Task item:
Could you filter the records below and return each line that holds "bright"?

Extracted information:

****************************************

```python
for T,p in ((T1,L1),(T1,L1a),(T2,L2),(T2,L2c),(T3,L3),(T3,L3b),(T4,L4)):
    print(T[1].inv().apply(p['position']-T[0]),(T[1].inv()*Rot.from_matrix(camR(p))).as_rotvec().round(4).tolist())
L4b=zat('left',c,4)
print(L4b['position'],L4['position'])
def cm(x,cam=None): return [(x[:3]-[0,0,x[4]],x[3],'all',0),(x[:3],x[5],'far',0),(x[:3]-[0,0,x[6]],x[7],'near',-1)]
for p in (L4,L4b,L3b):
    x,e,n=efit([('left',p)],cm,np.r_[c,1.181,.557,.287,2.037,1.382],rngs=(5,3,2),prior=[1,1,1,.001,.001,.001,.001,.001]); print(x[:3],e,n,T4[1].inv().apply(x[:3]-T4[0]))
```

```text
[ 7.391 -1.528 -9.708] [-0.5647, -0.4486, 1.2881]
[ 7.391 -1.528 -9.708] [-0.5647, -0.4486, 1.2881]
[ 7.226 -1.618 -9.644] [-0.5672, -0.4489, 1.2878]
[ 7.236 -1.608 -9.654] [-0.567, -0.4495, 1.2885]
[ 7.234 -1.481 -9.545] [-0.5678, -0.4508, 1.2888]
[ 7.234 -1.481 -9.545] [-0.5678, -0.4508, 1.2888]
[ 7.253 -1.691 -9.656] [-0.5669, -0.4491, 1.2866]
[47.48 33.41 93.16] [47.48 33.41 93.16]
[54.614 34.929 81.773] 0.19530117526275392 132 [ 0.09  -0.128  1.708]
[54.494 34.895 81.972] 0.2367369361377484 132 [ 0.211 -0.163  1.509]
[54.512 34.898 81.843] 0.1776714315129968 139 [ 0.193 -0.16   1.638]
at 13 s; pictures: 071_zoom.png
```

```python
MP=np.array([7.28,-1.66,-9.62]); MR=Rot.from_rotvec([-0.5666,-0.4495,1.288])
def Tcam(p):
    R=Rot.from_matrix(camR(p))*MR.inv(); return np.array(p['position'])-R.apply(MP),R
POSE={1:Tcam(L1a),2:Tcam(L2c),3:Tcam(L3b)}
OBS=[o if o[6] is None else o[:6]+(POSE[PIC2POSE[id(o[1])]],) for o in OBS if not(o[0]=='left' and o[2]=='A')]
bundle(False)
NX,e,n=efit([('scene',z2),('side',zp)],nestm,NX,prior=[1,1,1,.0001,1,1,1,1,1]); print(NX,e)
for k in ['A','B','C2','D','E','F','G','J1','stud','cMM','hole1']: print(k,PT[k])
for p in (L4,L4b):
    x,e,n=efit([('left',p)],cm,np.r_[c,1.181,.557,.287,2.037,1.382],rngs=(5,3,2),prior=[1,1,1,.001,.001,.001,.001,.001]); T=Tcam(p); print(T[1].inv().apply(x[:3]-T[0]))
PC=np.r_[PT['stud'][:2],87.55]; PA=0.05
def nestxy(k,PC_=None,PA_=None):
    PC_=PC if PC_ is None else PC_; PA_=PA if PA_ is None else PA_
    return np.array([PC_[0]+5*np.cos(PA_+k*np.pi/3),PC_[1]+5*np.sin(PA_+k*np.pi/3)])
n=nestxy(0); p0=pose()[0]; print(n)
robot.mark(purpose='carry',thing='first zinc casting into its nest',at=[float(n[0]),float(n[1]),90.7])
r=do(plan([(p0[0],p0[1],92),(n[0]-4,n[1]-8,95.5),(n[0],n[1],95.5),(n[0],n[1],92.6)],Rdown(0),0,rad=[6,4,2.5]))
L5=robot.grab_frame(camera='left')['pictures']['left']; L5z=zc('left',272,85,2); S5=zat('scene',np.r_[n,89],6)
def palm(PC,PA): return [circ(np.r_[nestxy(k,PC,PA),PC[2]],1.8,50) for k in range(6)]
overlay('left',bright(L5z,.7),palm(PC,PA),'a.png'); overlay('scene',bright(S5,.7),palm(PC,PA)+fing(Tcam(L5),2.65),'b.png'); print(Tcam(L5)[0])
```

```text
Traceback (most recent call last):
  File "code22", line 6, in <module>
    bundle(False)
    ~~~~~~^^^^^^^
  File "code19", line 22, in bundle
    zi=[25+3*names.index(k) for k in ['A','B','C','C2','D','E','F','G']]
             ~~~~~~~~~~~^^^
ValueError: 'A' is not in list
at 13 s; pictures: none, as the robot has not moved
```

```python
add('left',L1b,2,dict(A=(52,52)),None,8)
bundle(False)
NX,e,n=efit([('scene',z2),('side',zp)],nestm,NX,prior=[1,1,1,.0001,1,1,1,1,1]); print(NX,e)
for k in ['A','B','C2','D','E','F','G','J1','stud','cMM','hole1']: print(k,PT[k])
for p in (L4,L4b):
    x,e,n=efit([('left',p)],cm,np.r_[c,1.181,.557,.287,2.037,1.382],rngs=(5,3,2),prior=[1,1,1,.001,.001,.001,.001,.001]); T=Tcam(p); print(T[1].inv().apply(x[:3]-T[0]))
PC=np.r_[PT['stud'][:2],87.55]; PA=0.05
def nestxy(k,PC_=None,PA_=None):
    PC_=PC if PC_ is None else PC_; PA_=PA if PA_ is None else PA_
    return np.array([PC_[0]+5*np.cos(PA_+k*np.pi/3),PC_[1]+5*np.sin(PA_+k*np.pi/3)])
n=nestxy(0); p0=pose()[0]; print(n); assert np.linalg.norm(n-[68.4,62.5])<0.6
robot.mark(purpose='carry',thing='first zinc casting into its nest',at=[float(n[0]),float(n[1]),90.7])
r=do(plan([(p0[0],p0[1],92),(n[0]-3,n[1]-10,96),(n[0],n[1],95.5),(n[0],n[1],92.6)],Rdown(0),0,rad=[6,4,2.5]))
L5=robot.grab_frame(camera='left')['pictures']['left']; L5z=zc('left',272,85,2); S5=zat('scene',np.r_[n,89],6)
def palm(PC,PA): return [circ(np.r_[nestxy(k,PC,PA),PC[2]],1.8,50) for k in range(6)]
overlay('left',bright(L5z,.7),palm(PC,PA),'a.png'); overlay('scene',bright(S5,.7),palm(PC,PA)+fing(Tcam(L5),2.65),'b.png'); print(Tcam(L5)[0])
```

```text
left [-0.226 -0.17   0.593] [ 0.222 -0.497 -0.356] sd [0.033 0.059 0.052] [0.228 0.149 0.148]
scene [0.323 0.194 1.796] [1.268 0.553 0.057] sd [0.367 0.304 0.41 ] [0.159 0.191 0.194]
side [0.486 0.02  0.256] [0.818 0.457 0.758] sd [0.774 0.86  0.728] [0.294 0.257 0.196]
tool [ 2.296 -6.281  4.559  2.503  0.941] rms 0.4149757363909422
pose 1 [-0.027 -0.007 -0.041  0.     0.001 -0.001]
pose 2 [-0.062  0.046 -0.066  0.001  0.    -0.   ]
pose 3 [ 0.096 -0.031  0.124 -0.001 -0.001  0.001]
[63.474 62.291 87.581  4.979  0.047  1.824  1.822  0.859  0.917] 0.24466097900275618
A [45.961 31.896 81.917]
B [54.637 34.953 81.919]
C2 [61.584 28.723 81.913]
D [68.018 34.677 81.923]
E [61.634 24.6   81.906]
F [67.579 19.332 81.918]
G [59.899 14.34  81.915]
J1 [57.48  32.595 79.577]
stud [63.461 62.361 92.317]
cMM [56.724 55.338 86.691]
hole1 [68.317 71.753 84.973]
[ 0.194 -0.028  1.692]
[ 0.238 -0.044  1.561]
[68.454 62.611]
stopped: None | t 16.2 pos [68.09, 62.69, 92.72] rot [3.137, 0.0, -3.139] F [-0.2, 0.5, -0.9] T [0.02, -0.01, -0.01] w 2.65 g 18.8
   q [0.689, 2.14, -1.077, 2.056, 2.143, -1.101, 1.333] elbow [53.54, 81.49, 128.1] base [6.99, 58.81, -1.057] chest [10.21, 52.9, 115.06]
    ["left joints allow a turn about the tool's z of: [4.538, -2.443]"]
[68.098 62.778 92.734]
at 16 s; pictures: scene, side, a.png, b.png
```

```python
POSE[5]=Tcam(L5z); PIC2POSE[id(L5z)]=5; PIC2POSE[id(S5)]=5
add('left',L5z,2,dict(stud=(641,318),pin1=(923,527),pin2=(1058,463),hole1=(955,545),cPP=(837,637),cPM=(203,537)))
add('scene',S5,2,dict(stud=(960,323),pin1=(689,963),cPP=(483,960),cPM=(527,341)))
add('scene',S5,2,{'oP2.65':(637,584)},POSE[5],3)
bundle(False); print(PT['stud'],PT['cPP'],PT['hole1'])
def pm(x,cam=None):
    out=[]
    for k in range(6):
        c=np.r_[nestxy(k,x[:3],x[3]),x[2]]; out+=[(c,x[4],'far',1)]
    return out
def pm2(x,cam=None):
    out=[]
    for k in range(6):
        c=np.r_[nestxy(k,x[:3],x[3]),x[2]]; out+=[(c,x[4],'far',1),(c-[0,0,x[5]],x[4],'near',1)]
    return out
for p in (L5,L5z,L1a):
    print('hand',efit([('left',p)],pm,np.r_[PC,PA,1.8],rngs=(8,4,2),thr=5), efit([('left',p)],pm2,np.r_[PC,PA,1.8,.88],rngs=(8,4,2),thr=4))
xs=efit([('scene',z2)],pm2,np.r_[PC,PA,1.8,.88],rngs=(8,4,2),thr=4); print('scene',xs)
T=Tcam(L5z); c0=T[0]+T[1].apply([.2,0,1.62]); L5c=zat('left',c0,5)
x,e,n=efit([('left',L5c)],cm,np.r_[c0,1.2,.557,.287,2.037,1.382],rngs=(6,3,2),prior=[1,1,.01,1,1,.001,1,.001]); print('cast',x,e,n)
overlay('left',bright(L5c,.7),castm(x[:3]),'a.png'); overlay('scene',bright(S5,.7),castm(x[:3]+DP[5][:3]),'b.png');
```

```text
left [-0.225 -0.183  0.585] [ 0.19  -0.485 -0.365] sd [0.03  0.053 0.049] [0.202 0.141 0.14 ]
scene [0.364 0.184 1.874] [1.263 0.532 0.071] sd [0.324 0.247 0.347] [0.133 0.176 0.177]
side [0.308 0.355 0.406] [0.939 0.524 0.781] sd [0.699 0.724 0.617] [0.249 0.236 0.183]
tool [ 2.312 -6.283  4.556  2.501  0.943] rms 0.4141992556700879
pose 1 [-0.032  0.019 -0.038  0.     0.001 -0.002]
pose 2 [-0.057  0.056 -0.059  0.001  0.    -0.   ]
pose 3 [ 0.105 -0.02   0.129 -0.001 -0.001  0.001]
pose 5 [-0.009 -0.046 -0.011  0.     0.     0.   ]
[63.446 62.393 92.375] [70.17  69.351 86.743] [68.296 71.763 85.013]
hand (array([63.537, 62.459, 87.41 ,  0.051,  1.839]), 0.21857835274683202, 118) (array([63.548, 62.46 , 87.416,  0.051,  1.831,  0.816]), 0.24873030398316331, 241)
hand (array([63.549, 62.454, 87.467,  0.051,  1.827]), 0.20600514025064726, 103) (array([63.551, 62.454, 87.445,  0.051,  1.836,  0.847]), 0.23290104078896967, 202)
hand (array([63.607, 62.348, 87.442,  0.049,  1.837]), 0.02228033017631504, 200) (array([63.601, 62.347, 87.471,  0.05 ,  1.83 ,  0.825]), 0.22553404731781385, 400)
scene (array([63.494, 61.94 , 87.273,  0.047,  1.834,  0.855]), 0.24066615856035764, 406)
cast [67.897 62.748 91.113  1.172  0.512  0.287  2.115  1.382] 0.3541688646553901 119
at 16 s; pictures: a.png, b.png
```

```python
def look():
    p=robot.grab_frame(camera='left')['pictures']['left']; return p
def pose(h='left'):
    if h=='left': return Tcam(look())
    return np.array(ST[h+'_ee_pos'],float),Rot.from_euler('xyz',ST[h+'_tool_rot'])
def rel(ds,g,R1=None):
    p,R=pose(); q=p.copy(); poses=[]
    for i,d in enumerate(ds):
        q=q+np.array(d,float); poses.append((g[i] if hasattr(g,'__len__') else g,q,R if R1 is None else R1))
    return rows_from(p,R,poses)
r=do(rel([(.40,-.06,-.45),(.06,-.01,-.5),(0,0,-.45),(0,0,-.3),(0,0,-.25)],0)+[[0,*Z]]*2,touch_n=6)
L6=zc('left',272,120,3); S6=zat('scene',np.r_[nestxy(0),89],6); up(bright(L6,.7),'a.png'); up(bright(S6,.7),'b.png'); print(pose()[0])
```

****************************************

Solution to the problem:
overlay('left',bright(L5z,.7),palm(PC,PA),'a.png'); overlay('scene',bright(S5,.7),palm(PC,PA)+fing(Tcam(L5),2.65),'b.png'); print(Tcam(L5)[0])
overlay('left',bright(L5z,.7),palm(PC,PA),'a.png'); overlay('scene',bright(S5,.7),palm(PC,PA)+fing(Tcam(L5),2.65),'b.png'); print(Tcam(L5)[0])
overlay('left',bright(L5c,.7),castm(x[:3]),'a.png'); overlay('scene',bright(S5,.7),castm(x[:3]+DP[5][:3]),'b.png');
L6=zc('left',272,120,3); S6=zat('scene',np.r_[nestxy(0),89],6); up(bright(L6,.7),'a.png'); up(bright(S6,.7),'b.png'); print(pose()[0])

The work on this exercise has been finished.